Obwohl Walker Evans damals für sein Photo ein Stativ benutzt hat, sind die perspektivischen Linien nicht exakt vertikal oder horizontal. Siebert macht auf dieses Schwankende, Unauslotbare als Charakter des Photos aufmerksam, indem er zwei Varianten zu dem Ausgangsphoto zeigt, bei denen er die räumlichen Kanten und den blickmäßigen Zugang der Kamera zur Tür fast unmerklich geändert hat.

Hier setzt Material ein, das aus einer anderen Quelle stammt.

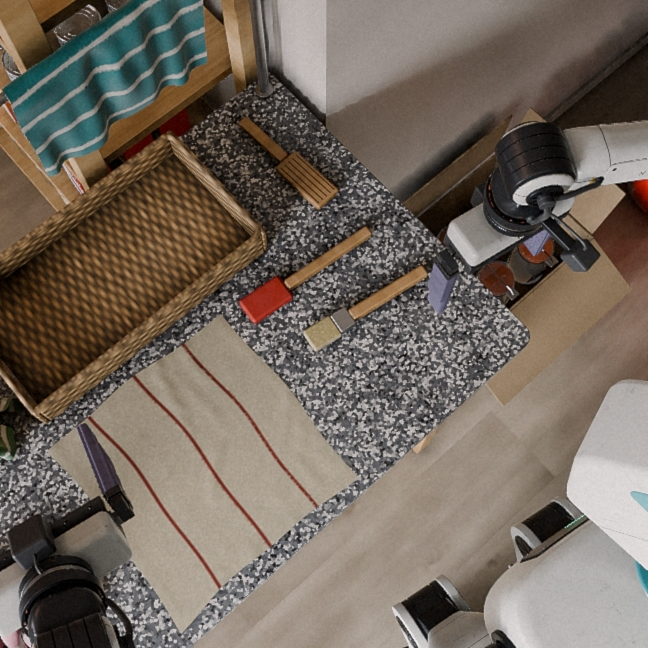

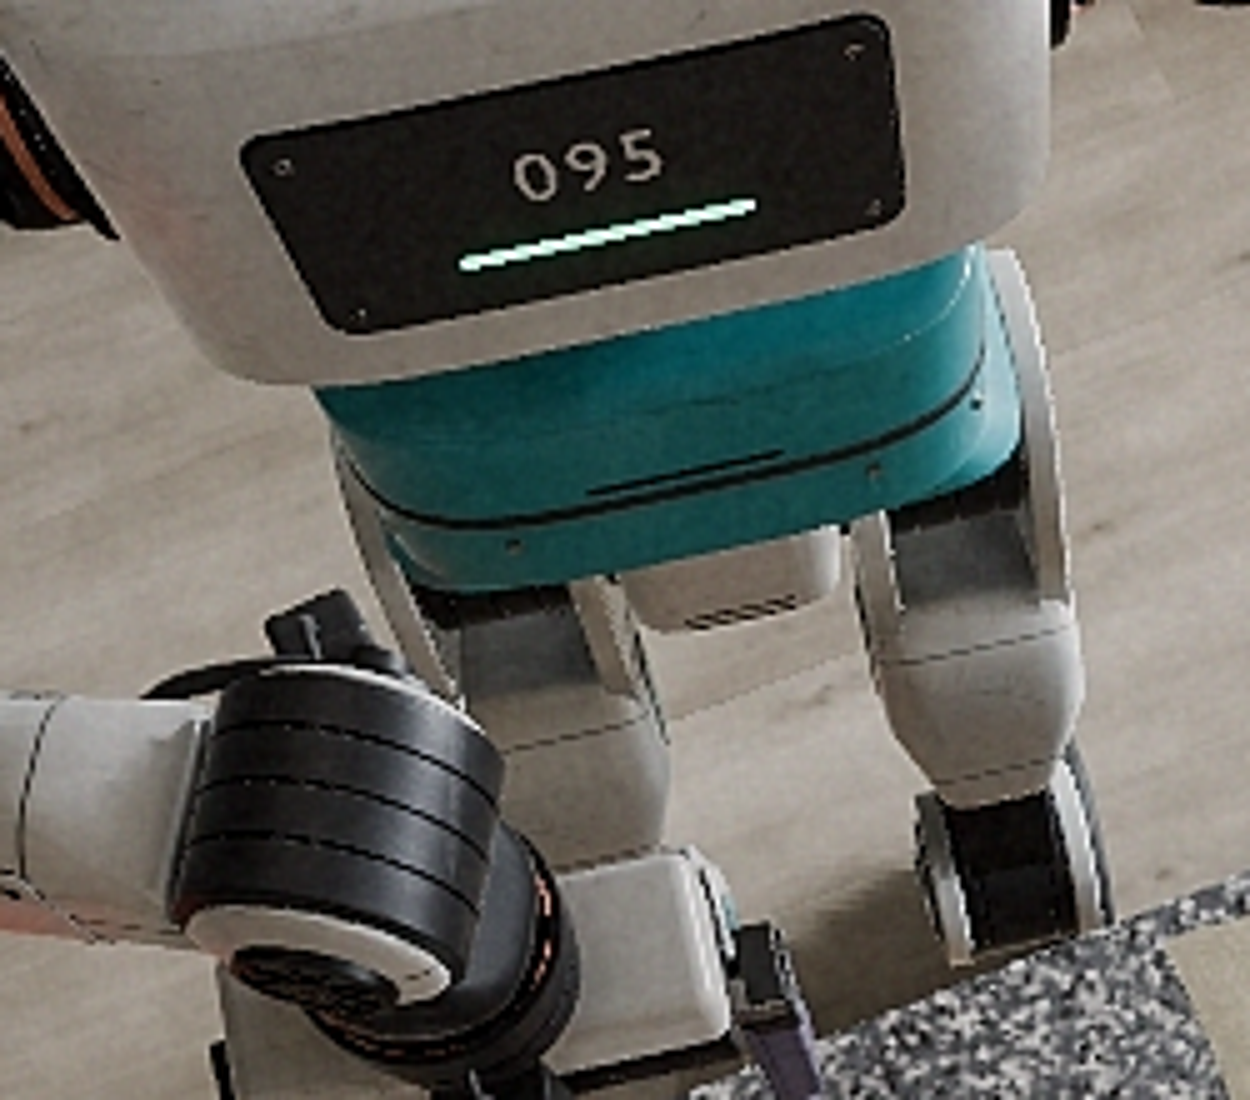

In dieser bildlichen Neuinterpretation wird Walker Evans Ausgangsphoto in seiner harten Schwarz-Weiß Modulation und mit seiner Tür, deren Öffnung nirgendwo hinführt, zu einer Metapher für die zeitliche Wasserscheide zwischen den sechziger und siebziger Jahren als dem Ende einer Neuformulierung des öffentlichen Raumes, welche darin bestand, den öffentlichen Raum für private Bedürfnisse zu öffnen und diese Öffnung in der Zugänglichkeit und der Modularität der Architektur zu manifestieren, und zugleich zu einem Plädoyer für die Magie eines Bildes, bei welchem Sichtbares und Unsichtbares so zusammengreifen, dass auch die herauslesbaren Bedeutungen nicht zu einer abschließenden Deutung gebracht werden können.